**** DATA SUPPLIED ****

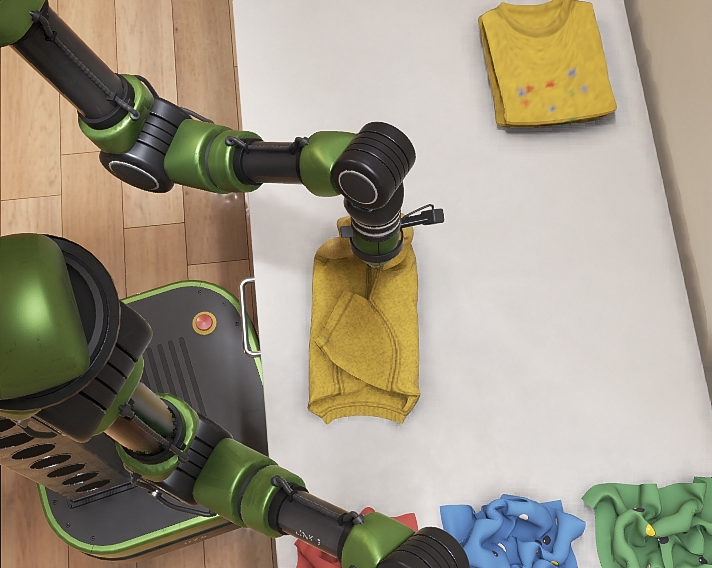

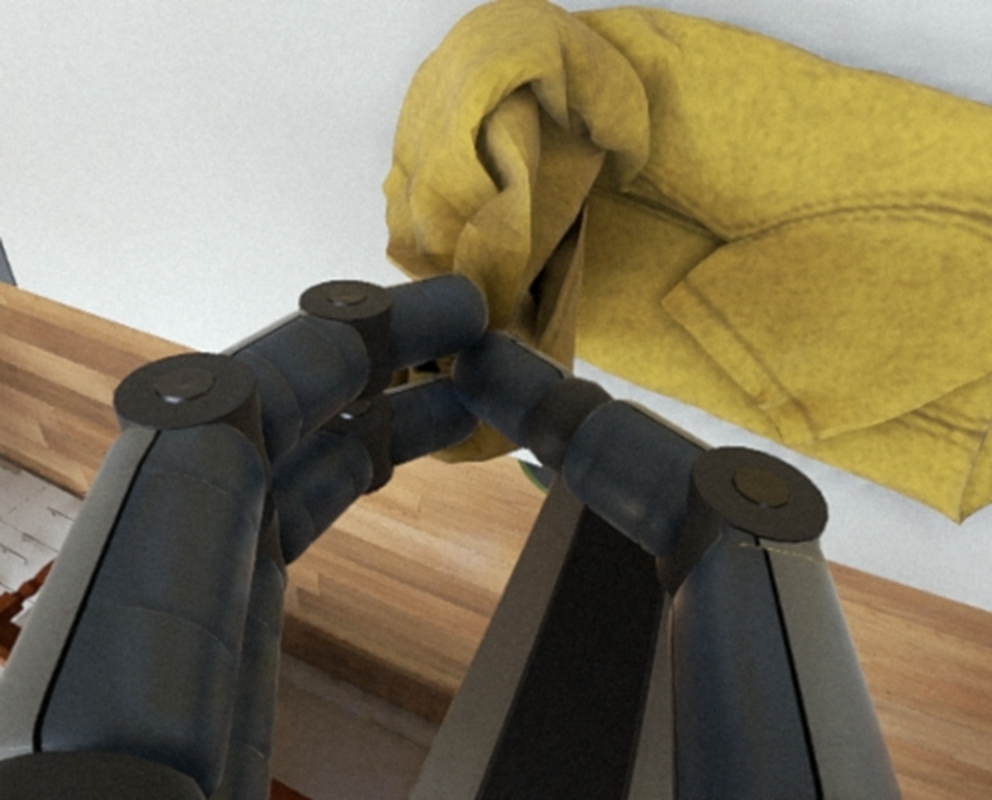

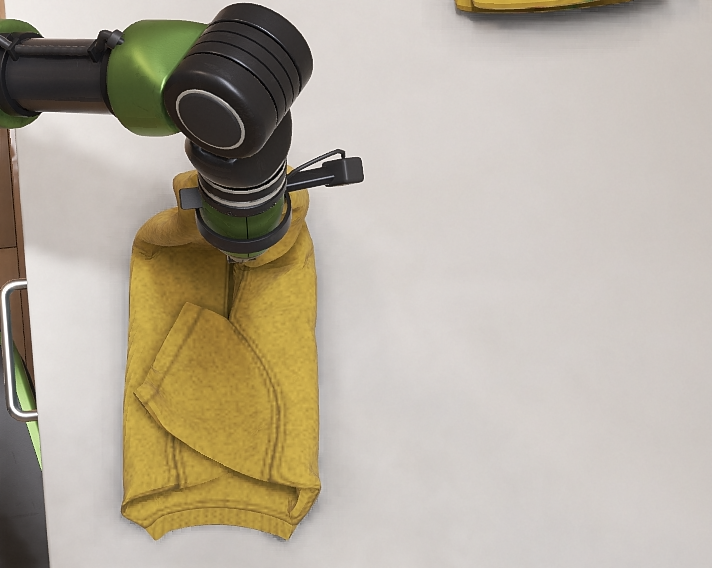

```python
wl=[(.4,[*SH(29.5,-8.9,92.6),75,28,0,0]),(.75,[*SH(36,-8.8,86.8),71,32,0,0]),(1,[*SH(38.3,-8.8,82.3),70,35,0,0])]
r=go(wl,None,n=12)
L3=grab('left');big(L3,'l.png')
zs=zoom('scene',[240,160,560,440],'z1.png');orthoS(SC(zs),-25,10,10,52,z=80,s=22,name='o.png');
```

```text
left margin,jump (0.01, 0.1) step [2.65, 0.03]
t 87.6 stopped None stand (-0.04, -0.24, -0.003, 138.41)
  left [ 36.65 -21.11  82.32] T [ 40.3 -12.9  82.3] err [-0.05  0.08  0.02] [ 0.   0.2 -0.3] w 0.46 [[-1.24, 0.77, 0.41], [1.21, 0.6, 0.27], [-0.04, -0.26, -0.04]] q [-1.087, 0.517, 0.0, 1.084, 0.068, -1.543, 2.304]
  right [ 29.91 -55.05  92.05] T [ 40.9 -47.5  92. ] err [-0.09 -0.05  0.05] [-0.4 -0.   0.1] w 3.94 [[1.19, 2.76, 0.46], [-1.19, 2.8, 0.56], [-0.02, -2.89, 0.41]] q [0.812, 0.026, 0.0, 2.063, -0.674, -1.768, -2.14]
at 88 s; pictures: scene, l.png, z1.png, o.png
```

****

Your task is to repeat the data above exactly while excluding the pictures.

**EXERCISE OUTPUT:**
```python
wl=[(.4,[*SH(29.5,-8.9,92.6),75,28,0,0]),(.75,[*SH(36,-8.8,86.8),71,32,0,0]),(1,[*SH(38.3,-8.8,82.3),70,35,0,0])]
r=go(wl,None,n=12)
L3=grab('left');big(L3,'l.png')
zs=zoom('scene',[240,160,560,440],'z1.png');orthoS(SC(zs),-25,10,10,52,z=80,s=22,name='o.png');
```

```text
left margin,jump (0.01, 0.1) step [2.65, 0.03]
t 87.6 stopped None stand (-0.04, -0.24, -0.003, 138.41)
  left [ 36.65 -21.11  82.32] T [ 40.3 -12.9  82.3] err [-0.05  0.08  0.02] [ 0.   0.2 -0.3] w 0.46 [[-1.24, 0.77, 0.41], [1.21, 0.6, 0.27], [-0.04, -0.26, -0.04]] q [-1.087, 0.517, 0.0, 1.084, 0.068, -1.543, 2.304]
  right [ 29.91 -55.05  92.05] T [ 40.9 -47.5  92. ] err [-0.09 -0.05  0.05] [-0.4 -0.   0.1] w 3.94 [[1.19, 2.76, 0.46], [-1.19, 2.8, 0.56], [-0.02, -2.89, 0.41]] q [0.812, 0.026, 0.0, 2.063, -0.674, -1.768, -2.14]
at 88 s; pictures: scene, l.png, z1.png, o.png
```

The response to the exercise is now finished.